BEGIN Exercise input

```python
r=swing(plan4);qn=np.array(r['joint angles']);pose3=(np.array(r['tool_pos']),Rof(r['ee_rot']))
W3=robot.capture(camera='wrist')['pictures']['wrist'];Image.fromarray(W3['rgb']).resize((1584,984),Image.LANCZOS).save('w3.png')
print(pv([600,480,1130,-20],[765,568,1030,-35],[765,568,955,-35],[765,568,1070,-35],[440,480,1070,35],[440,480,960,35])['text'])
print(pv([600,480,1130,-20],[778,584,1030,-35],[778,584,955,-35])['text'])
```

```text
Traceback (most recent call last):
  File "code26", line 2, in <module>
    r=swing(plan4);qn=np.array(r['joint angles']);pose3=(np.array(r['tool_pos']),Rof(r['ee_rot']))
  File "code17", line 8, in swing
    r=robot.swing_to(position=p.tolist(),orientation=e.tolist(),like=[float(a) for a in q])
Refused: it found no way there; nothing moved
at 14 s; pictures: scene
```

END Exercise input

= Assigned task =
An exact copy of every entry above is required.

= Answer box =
```python
r=swing(plan4);qn=np.array(r['joint angles']);pose3=(np.array(r['tool_pos']),Rof(r['ee_rot']))
W3=robot.capture(camera='wrist')['pictures']['wrist'];Image.fromarray(W3['rgb']).resize((1584,984),Image.LANCZOS).save('w3.png')
print(pv([600,480,1130,-20],[765,568,1030,-35],[765,568,955,-35],[765,568,1070,-35],[440,480,1070,35],[440,480,960,35])['text'])
print(pv([600,480,1130,-20],[778,584,1030,-35],[778,584,955,-35])['text'])
```

```text
Traceback (most recent call last):
  File "code26", line 2, in <module>
    r=swing(plan4);qn=np.array(r['joint angles']);pose3=(np.array(r['tool_pos']),Rof(r['ee_rot']))
  File "code17", line 8, in swing
    r=robot.swing_to(position=p.tolist(),orientation=e.tolist(),like=[float(a) for a in q])
Refused: it found no way there; nothing moved
at 14 s; pictures: scene
```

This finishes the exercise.